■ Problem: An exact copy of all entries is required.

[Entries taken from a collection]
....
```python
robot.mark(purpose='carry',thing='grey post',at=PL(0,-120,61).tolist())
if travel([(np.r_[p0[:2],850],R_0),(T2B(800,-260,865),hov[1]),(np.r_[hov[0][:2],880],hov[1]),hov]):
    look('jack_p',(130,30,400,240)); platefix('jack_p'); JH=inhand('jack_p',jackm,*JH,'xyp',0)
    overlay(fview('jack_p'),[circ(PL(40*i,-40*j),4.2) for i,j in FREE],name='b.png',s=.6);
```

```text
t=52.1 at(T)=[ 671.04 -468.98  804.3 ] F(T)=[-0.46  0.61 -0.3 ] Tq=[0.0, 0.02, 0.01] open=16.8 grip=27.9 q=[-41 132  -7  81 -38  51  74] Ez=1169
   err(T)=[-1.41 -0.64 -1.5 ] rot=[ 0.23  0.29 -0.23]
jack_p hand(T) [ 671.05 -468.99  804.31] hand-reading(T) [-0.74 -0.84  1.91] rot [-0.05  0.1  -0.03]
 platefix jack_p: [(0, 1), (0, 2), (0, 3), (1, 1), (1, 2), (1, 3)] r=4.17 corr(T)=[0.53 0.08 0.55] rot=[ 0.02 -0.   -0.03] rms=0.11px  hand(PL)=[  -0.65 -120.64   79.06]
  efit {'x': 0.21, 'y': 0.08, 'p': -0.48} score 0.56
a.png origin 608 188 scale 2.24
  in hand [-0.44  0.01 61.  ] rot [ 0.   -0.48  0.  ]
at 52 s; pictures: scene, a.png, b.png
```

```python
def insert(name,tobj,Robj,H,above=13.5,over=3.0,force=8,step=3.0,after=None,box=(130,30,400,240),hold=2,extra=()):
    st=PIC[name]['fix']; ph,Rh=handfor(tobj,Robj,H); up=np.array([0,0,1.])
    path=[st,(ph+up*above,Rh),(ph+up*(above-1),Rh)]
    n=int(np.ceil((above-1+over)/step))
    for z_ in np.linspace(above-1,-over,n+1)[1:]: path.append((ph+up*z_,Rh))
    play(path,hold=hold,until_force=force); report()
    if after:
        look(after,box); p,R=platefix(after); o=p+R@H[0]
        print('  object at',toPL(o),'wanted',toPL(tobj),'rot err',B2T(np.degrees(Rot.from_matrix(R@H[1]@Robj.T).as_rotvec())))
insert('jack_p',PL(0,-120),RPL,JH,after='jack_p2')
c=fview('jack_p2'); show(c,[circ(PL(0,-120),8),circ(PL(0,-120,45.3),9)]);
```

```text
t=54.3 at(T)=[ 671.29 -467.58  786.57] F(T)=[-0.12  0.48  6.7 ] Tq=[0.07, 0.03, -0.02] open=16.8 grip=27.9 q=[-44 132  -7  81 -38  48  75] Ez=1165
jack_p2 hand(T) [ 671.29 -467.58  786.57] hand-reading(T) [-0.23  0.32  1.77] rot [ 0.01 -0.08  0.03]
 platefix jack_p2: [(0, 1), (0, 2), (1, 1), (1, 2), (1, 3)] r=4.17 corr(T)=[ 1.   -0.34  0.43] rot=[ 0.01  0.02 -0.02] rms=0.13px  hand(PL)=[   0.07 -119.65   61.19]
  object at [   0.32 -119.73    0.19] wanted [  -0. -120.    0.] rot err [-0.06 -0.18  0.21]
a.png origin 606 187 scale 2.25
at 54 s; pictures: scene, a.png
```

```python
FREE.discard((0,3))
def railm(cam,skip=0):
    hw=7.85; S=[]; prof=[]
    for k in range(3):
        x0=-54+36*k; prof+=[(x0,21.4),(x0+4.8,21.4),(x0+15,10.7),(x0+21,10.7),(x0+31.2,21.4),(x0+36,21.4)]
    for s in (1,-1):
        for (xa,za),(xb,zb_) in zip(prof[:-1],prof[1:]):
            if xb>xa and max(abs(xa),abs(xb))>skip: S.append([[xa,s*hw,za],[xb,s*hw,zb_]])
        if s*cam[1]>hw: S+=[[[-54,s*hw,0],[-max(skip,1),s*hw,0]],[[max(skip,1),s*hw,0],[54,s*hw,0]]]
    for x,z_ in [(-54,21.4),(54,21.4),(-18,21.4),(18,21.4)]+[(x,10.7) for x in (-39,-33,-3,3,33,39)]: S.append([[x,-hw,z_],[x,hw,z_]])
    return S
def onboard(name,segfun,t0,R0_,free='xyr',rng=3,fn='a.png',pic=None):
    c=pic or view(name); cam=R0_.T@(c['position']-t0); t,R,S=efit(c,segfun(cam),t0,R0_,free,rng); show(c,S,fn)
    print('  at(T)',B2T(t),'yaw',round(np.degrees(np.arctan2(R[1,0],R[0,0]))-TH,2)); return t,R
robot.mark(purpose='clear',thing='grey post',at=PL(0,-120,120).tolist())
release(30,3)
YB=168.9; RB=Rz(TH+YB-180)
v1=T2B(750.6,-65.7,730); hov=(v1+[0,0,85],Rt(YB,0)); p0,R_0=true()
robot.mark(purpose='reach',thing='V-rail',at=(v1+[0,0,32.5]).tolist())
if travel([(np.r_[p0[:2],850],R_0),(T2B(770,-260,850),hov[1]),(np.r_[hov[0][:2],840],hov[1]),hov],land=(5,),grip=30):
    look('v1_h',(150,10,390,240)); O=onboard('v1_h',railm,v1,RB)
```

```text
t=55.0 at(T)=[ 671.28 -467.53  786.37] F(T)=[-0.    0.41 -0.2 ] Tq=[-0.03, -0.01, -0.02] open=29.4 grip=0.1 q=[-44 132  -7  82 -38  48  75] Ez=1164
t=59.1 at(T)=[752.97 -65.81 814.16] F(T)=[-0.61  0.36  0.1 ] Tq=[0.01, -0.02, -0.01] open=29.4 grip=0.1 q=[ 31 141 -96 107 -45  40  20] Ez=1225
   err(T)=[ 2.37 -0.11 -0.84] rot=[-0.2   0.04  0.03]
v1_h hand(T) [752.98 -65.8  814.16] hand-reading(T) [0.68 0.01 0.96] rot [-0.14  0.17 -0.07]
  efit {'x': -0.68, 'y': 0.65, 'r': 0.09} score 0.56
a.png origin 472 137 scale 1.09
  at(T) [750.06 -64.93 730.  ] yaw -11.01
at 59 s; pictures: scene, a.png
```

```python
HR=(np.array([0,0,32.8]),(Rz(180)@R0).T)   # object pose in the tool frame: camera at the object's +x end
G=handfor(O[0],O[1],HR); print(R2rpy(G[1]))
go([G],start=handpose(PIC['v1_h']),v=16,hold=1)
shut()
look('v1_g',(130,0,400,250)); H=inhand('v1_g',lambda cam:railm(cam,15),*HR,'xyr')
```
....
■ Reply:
```python
robot.mark(purpose='carry',thing='grey post',at=PL(0,-120,61).tolist())
if travel([(np.r_[p0[:2],850],R_0),(T2B(800,-260,865),hov[1]),(np.r_[hov[0][:2],880],hov[1]),hov]):
    look('jack_p',(130,30,400,240)); platefix('jack_p'); JH=inhand('jack_p',jackm,*JH,'xyp',0)
    overlay(fview('jack_p'),[circ(PL(40*i,-40*j),4.2) for i,j in FREE],name='b.png',s=.6);
```

```text
t=52.1 at(T)=[ 671.04 -468.98  804.3 ] F(T)=[-0.46  0.61 -0.3 ] Tq=[0.0, 0.02, 0.01] open=16.8 grip=27.9 q=[-41 132  -7  81 -38  51  74] Ez=1169
   err(T)=[-1.41 -0.64 -1.5 ] rot=[ 0.23  0.29 -0.23]
jack_p hand(T) [ 671.05 -468.99  804.31] hand-reading(T) [-0.74 -0.84  1.91] rot [-0.05  0.1  -0.03]
 platefix jack_p: [(0, 1), (0, 2), (0, 3), (1, 1), (1, 2), (1, 3)] r=4.17 corr(T)=[0.53 0.08 0.55] rot=[ 0.02 -0.   -0.03] rms=0.11px  hand(PL)=[  -0.65 -120.64   79.06]
  efit {'x': 0.21, 'y': 0.08, 'p': -0.48} score 0.56
a.png origin 608 188 scale 2.24
  in hand [-0.44  0.01 61.  ] rot [ 0.   -0.48  0.  ]
at 52 s; pictures: scene, a.png, b.png
```

```python
def insert(name,tobj,Robj,H,above=13.5,over=3.0,force=8,step=3.0,after=None,box=(130,30,400,240),hold=2,extra=()):
    st=PIC[name]['fix']; ph,Rh=handfor(tobj,Robj,H); up=np.array([0,0,1.])
    path=[st,(ph+up*above,Rh),(ph+up*(above-1),Rh)]
    n=int(np.ceil((above-1+over)/step))
    for z_ in np.linspace(above-1,-over,n+1)[1:]: path.append((ph+up*z_,Rh))
    play(path,hold=hold,until_force=force); report()
    if after:
        look(after,box); p,R=platefix(after); o=p+R@H[0]
        print('  object at',toPL(o),'wanted',toPL(tobj),'rot err',B2T(np.degrees(Rot.from_matrix(R@H[1]@Robj.T).as_rotvec())))
insert('jack_p',PL(0,-120),RPL,JH,after='jack_p2')
c=fview('jack_p2'); show(c,[circ(PL(0,-120),8),circ(PL(0,-120,45.3),9)]);
```

```text
t=54.3 at(T)=[ 671.29 -467.58  786.57] F(T)=[-0.12  0.48  6.7 ] Tq=[0.07, 0.03, -0.02] open=16.8 grip=27.9 q=[-44 132  -7  81 -38  48  75] Ez=1165
jack_p2 hand(T) [ 671.29 -467.58  786.57] hand-reading(T) [-0.23  0.32  1.77] rot [ 0.01 -0.08  0.03]
 platefix jack_p2: [(0, 1), (0, 2), (1, 1), (1, 2), (1, 3)] r=4.17 corr(T)=[ 1.   -0.34  0.43] rot=[ 0.01  0.02 -0.02] rms=0.13px  hand(PL)=[   0.07 -119.65   61.19]
  object at [   0.32 -119.73    0.19] wanted [  -0. -120.    0.] rot err [-0.06 -0.18  0.21]
a.png origin 606 187 scale 2.25
at 54 s; pictures: scene, a.png
```

```python
FREE.discard((0,3))
def railm(cam,skip=0):
    hw=7.85; S=[]; prof=[]
    for k in range(3):
        x0=-54+36*k; prof+=[(x0,21.4),(x0+4.8,21.4),(x0+15,10.7),(x0+21,10.7),(x0+31.2,21.4),(x0+36,21.4)]
    for s in (1,-1):
        for (xa,za),(xb,zb_) in zip(prof[:-1],prof[1:]):
            if xb>xa and max(abs(xa),abs(xb))>skip: S.append([[xa,s*hw,za],[xb,s*hw,zb_]])
        if s*cam[1]>hw: S+=[[[-54,s*hw,0],[-max(skip,1),s*hw,0]],[[max(skip,1),s*hw,0],[54,s*hw,0]]]
    for x,z_ in [(-54,21.4),(54,21.4),(-18,21.4),(18,21.4)]+[(x,10.7) for x in (-39,-33,-3,3,33,39)]: S.append([[x,-hw,z_],[x,hw,z_]])
    return S
def onboard(name,segfun,t0,R0_,free='xyr',rng=3,fn='a.png',pic=None):
    c=pic or view(name); cam=R0_.T@(c['position']-t0); t,R,S=efit(c,segfun(cam),t0,R0_,free,rng); show(c,S,fn)
    print('  at(T)',B2T(t),'yaw',round(np.degrees(np.arctan2(R[1,0],R[0,0]))-TH,2)); return t,R
robot.mark(purpose='clear',thing='grey post',at=PL(0,-120,120).tolist())
release(30,3)
YB=168.9; RB=Rz(TH+YB-180)
v1=T2B(750.6,-65.7,730); hov=(v1+[0,0,85],Rt(YB,0)); p0,R_0=true()
robot.mark(purpose='reach',thing='V-rail',at=(v1+[0,0,32.5]).tolist())
if travel([(np.r_[p0[:2],850],R_0),(T2B(770,-260,850),hov[1]),(np.r_[hov[0][:2],840],hov[1]),hov],land=(5,),grip=30):
    look('v1_h',(150,10,390,240)); O=onboard('v1_h',railm,v1,RB)
```

```text
t=55.0 at(T)=[ 671.28 -467.53  786.37] F(T)=[-0.    0.41 -0.2 ] Tq=[-0.03, -0.01, -0.02] open=29.4 grip=0.1 q=[-44 132  -7  82 -38  48  75] Ez=1164
t=59.1 at(T)=[752.97 -65.81 814.16] F(T)=[-0.61  0.36  0.1 ] Tq=[0.01, -0.02, -0.01] open=29.4 grip=0.1 q=[ 31 141 -96 107 -45  40  20] Ez=1225
   err(T)=[ 2.37 -0.11 -0.84] rot=[-0.2   0.04  0.03]
v1_h hand(T) [752.98 -65.8  814.16] hand-reading(T) [0.68 0.01 0.96] rot [-0.14  0.17 -0.07]
  efit {'x': -0.68, 'y': 0.65, 'r': 0.09} score 0.56
a.png origin 472 137 scale 1.09
  at(T) [750.06 -64.93 730.  ] yaw -11.01
at 59 s; pictures: scene, a.png
```

```python
HR=(np.array([0,0,32.8]),(Rz(180)@R0).T)   # object pose in the tool frame: camera at the object's +x end
G=handfor(O[0],O[1],HR); print(R2rpy(G[1]))
go([G],start=handpose(PIC['v1_h']),v=16,hold=1)
shut()
look('v1_g',(130,0,400,250)); H=inhand('v1_g',lambda cam:railm(cam,15),*HR,'xyr')
```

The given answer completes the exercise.